Shell oil was explaining the things it would do to make drilling in the Arctic safer. There were some surprising omissions, in view of the BP gulf disaster. It is generally acknowledged that BP's blow out preventer failed to shut off the flow of oil up the drill pipe. The blowout preventer is a giant valve installed on the sea floor to shut off oil flow in an emergency. BP's blowout preventer didn't work when activated. Reports have been circulating for some years that standard blowout preventers are not strong enough to shut off the thicker tougher pipe used in off shore work.
First thing Shell ought to propose is to test each blowout preventer on the pipe they will be using to insure that it will squeeze shut or shear off the pipe. This test ought to be down above water, before the blowout preventer is sunk to the bottom of the sea.
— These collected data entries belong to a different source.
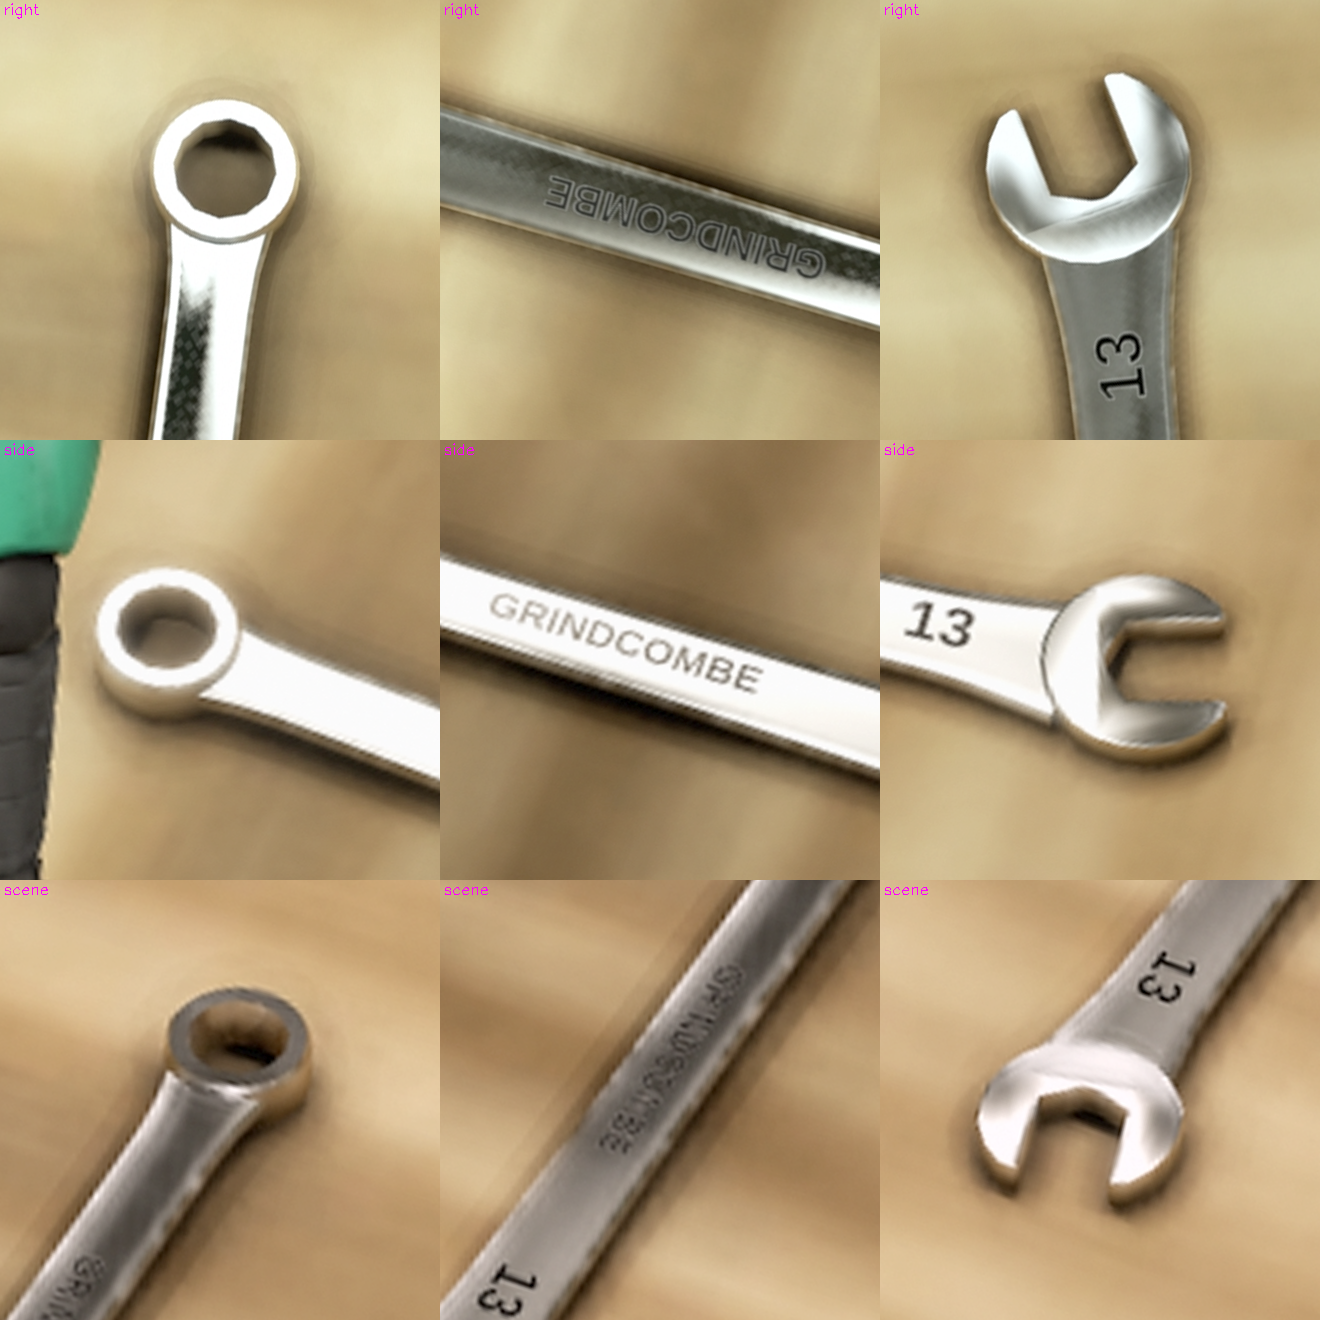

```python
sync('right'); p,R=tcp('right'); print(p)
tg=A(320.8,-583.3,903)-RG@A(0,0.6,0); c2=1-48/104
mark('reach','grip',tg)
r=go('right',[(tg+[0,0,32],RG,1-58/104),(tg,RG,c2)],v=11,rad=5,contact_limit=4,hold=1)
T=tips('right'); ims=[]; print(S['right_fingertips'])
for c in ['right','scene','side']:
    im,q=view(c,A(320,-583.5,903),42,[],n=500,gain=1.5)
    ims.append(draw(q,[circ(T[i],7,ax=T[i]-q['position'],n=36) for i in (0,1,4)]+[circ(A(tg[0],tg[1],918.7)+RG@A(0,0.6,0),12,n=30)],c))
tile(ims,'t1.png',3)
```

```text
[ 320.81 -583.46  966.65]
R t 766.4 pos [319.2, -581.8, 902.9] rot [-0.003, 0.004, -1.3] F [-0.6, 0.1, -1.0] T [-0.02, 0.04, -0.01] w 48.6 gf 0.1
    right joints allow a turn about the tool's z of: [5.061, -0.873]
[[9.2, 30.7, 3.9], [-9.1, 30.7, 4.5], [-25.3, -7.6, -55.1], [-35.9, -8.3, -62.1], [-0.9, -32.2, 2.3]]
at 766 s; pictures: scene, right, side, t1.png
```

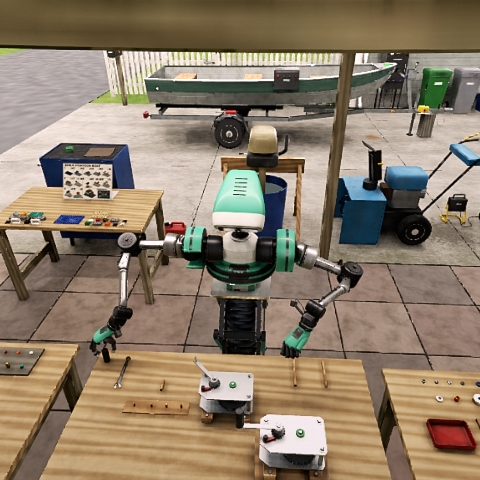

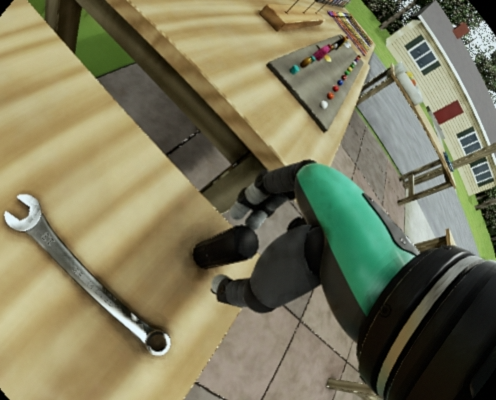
Second thing is to insure the blowout preventers have redundancy so that a single failure won't mean catastrophe. The blowout preventer should be required to successfully shut off a real pipe after sustaining damage. For instance, the preventer should work properly with a single hydraulic line or wire bundle cut, a single battery, or single air tank, or single hydraulic accumulator discharged, or run down. In short the preventer ought to have a dual everything, so that it works if any single item fails.
Third thing is to beef up the fire fighting capabilities of the drilling platforms. Out at sea they have plenty of water to spray on a fire. With enough pumps, water piping, sprinkler heads and fire hoses, they ought to be able to put out the worst fire. BP's platform should have been able to put its fire out. Clearly more fire fighting capacity is required.
I'm surprised that Shell mentioned none of these things.